Avocado Salad Stuffed Squash Blossoms

The winner of the Yogi Tea giveaway was Jeanne. Thanks to everyone who entered. Stay tuned for another giveaway next week (hint: it’s for a signed copy of a cookbook that I absolutely adore).

One of the most distinctive things about my garden right now is all of the lovely squash blossoms.


As soon as they appear each year, my head starts spinning with ideas for different ways to use them.

One way, which some of my friends on twitter and facebook suggested, is to stuff them with cheese and herbs, dredge them in eggs and flour, and fry them into deliciousness. While I am not at all opposed to this concept, it did not at all appeal to me when I was standing in my garden in 90 degree heat at 9 o’clock this morning.

So I decided to go a lighter route with my first squash blossom meal of the summer, and made these Avocado Salad Stuffed Squash Blossoms.
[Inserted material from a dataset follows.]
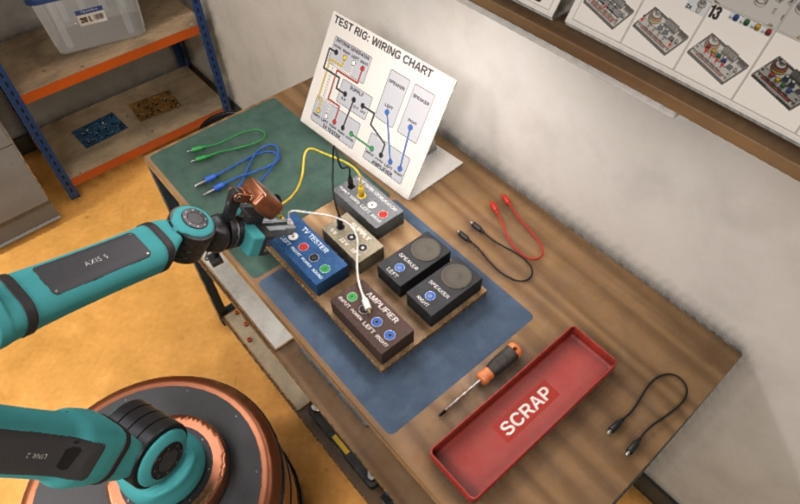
The avocado salad was really simple: I chopped up one organic avocado and one organic tomato, then added a little chopped cucumber and some minced basil and cilantro from my garden. I mixed in a handful of chopped green onion and a pinch of sea salt, then added a tiny bit of smoked paprika for some heat.

avocado salad

I was able to stuff four squash blossoms with this salad (please make sure your blossoms are free of any bees or other insects before you stuff them)…


…and these made a perfect breakfast on a hot day when I really wasn’t in the mood to have something cooked. I think these would also make a great healthy snack or a nice summer appetizer…an easy, yet elegant way to get more raw foods in your diet.


So what’s your favorite way to use squash blossoms? I’d love to know!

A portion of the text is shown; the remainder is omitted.